Rachel came home to visit for the weekend. Gretel was estatic to see her. Thu Sep 25 2003 19:31:
I think I am coming down with something. Maybe I'll go to bed early, having finished 1986 in my scrapbook. Well, not exactly. I still have one more Christmas page to do, but I'm waiting for a print from a slide to be developed. Tomorrow maybe.
They had the debates on a tiny little portable television in the Family History Center on Wednesday night. I can't say I listened very closely; I certainly wasn't huddled around the screen with the family history director, but I came to the conclusion that I can't listen to Huffington for several more years. She certainly writes better than she speaks--or does she do her own writing? I'm suspicious now. The only one who I thought acquitted himself well was Peter Camejo, the Green Party Candidate. I suppose I'll have to become a Socialist and support him. Fri Sep 26 2003 11:16:
This gubernatorial recall election has me going around and around. Every day it's more tangled. Today's headline was that Bill Simon has endorsed Arnold. Well. Bill Simon is the reason I voted for Gray Davis in the first place, as Davis appeared to be the lesser evil. I was not happy about that choice at the time and I'm still pretty steamed; otherwise, I would have never signed the recall petition. Therefore, if Bill is taking Arnold's side, then I suppose I can't.
Fri Sep 26 2003 19:17:
Rachel and I went to see "Under The Tuscan Sun." The movie is different from the book in that it actually has a plot. We liked it, and particularly enjoyed the settings and costumes. Rachel worked up an appetite watching the feasting going on in the movie, and is now in the kitchen making pesto.
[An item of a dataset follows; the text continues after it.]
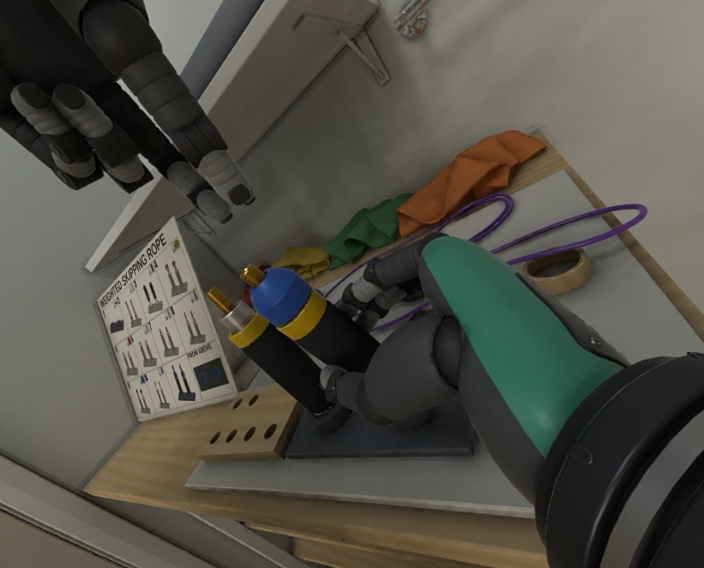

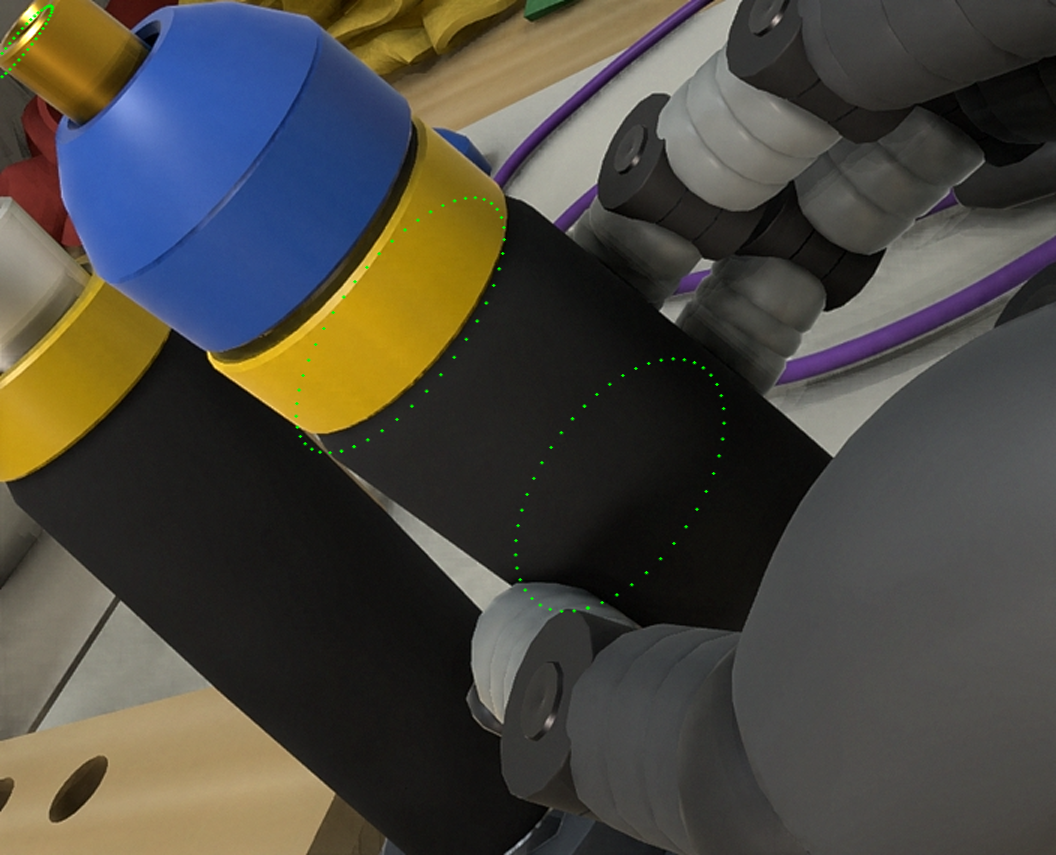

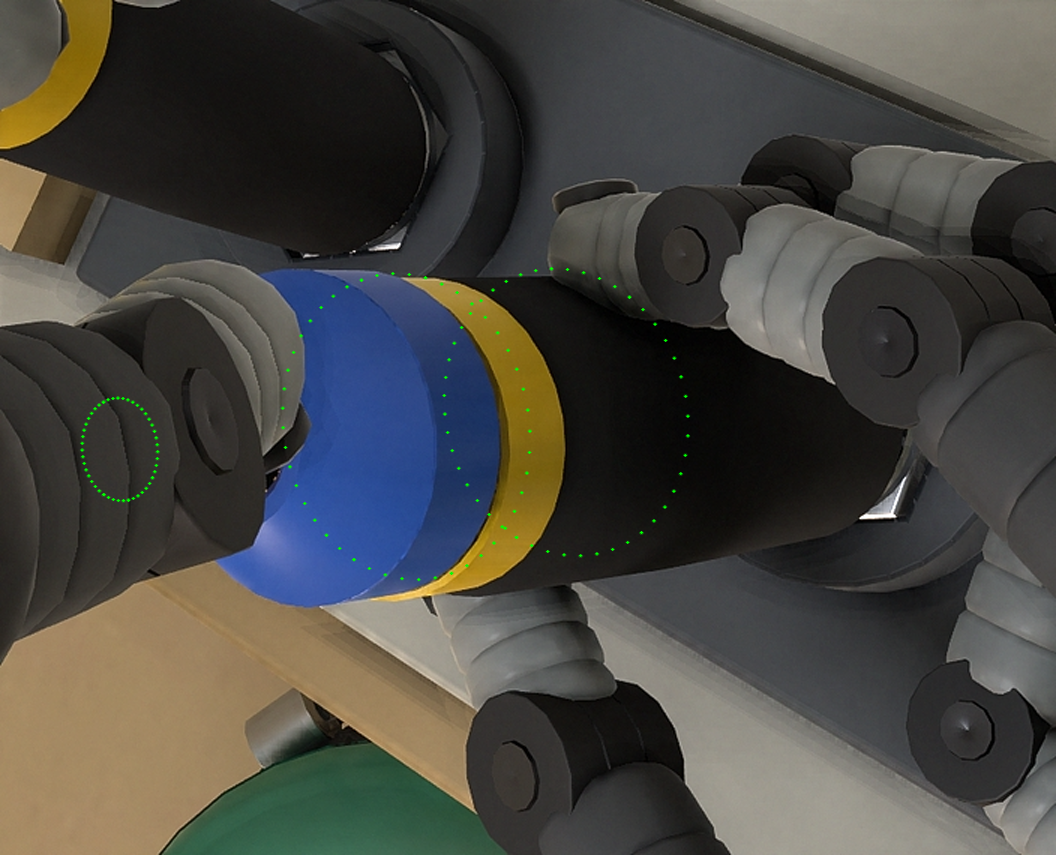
I spent the day today serging chemotherapy turbans at the stake RS service project. I ruined the first one and sneaked it into the trash, but soon got the hang of it and went zipping along. I can't say that it made me feel better about the existence of cancer, but at least I contributed. I can't do anything about cancer, but I can do this. Sat Sep 27 2003 16:17:
Did I mention that when my home health nurse came a couple of days ago, she was in tears? Seems she had just left a six year old kid who was actively dying. She's been his home health nurse all along, so she's had time to get attached to him. I felt just terrible--for him, for her, for the world. Cancer is such an ugly thing.
Sun Sep 28 2003 20:25:
I have filled another scrapbook, and have gotten the family history to where we moved to Arvin. (August 1987). This means I only have about five more years to put in a book. I'm wondering if it will all fit in one book--probably not. I'll probably have to buy two more. I wonder what the Creative Memories lady will do for business if my scrapbooks are finished?
Mon Sep 29 2003 18:14:
OK, today is the day. It is really going to happen. I am going to clean out my refrigerator. Right. Now.
Juan is going to seed the yard with winter ryegrass on October 15, so I need to have the vegetable garden all pulled out by then. However, the Amundsens are going to come over Saturday morning and help me. Bless their hearts. I have to get the Langleys to come for the rosebush and the Welches to come for the wisteria. (All my landscaping mistakes!) I decided where I would move the strawberries. Tue Sep 30 2003 15:22:
I was going to make pasta salad using the cherry tomatoes from the plant I was going to rip out today, but I forgot some of the ingredients when I went to the grocery store yesterday. I think instead of ripping out the tomato plant, I will pull some weeds.
Tue Sep 30 2003 18:21:
Oh, dear. The UPS has delivered 100 daffodil bulbs. I wasn't expecting them for another three weeks, and I'm not quite ready for them. I guess everything else goes on hold while I do the fall yard work!